On Sunday, a fire destroyed a row of stores at the intersection of Lee Avenue and Hooper Street, by the Brooklyn-Queens Expressway. Most of the stores were closed, which is probably the reason why no one was hurt even as the stores and their contents were destroyed.





Still, such a disaster is particularly devastating for the Hasidic enclave of South Williamsburg. For one thing, the stores and the spaces they occupied were owned by members of the community, who were also nearly all of those establishments’ customers. For another, some of those stores sold the clothing and supplies kids will need as they return to school,  But most important, those stores catered to the specific needs and religious mandates of the community, particularly in food and clothing. (As an example, Halakhic law forbids the mixing of fabrics.) Those needs and requirements are sometimes difficult, if not impossible, to meet in other stores.

Anyway, I continued my ride. Sometimes it’s seemed as if I’ve been pedaling through smoke all summer.

20 August 2023

The Chains Of Freedom

 At one time in my life, I knew just enough German to get myself in trouble in Cologne. Still, it’s more than I know now. So, I have to accept it on the authority of someone I know—a German soaker—that Karl Marx and Friedrich Engels didn’t actually write “Workers of the world unite; you have nothing to lose but your chains.”  Rather, the last line is more properly translated as, “Proletarians of the world, unite!”  The second part, “you have nothing to lose but your chains,” was added in a translation Engels approved.

Another aphorism commonly and mistakenly attributed to the authors of the Communist Manifesto is, “The truth shall set you free.” While they may have agreed with it, they—or, at least Marx—would not have approved of its source:  the Bible, specifically, John 8:31-32.

It is therefore interesting to speculate about what they would have made of this:








Somehow I think they would recognize that the bicycle has liberated poor and working people—or, at least, given them mobility and even pleasure.

I know I have always felt freer while spinning my chains!

19 August 2023

A Thief’s Trail Ends Next Door

 On my way out for a ride, I encountered this in front of a neighbor’s house:



That both tires were flat and the chain was rusted and “pretzeled” were signs of what I suspected.

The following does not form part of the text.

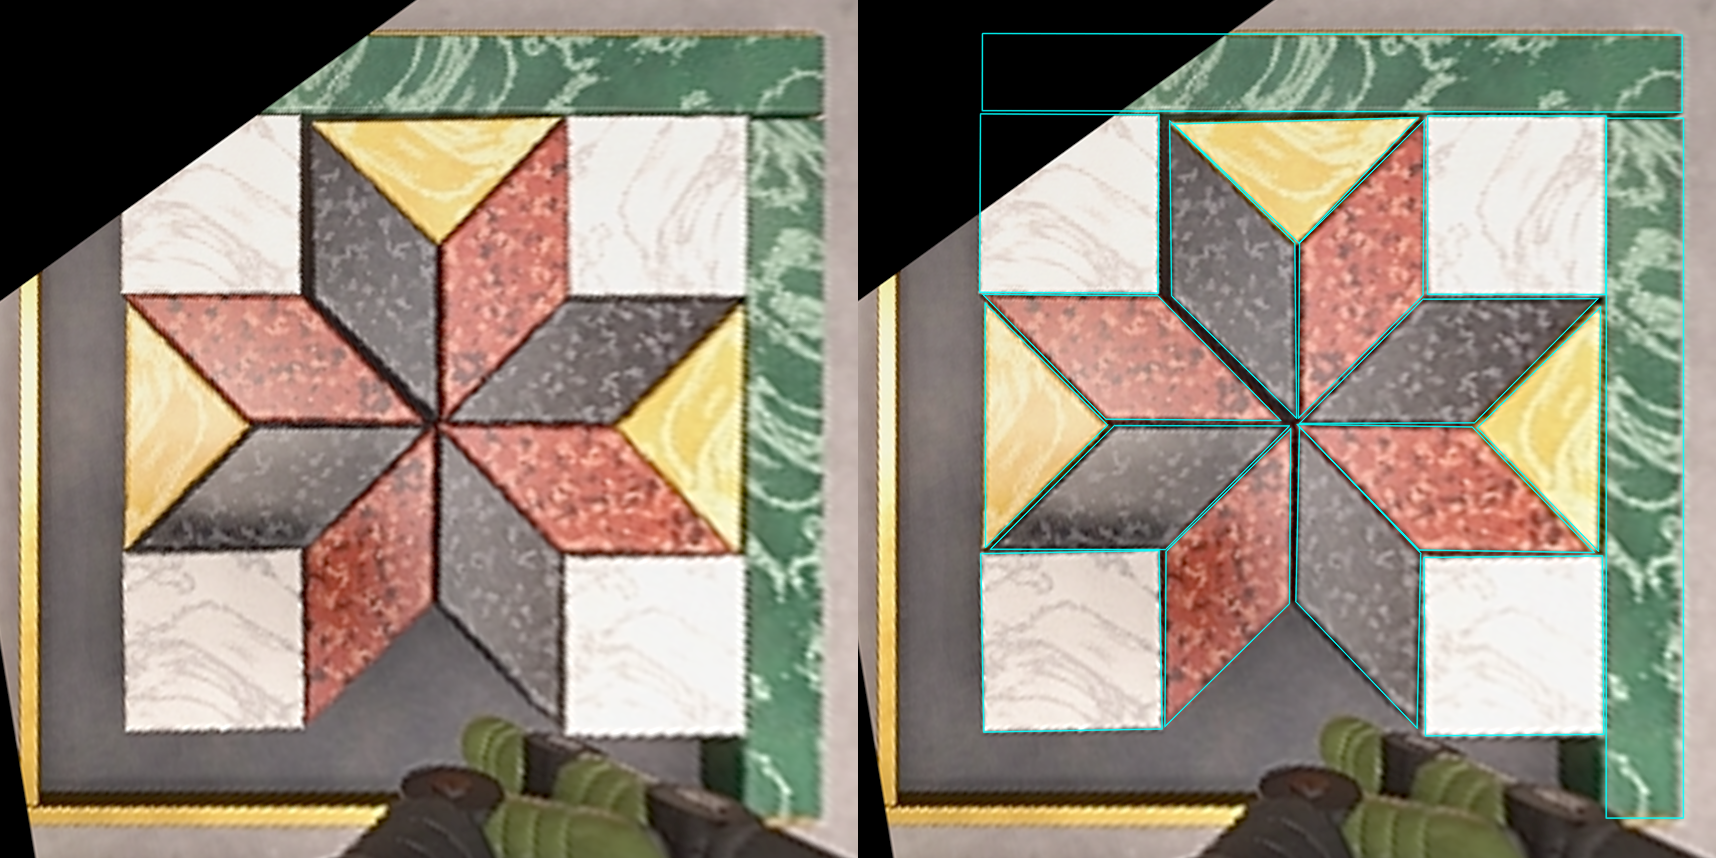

Two other things clued me in.



Not only was the serial number, except for the first digit, removed; so was another unique (for Citibikes and other share bikes):






The mechanism that locks the bike into the dock was removed.  Here is what the front of a normal Citibike looks like:




I called Citibike and brought the pilfered (and probably joy-ridden) bike to the port down the street from my apartment.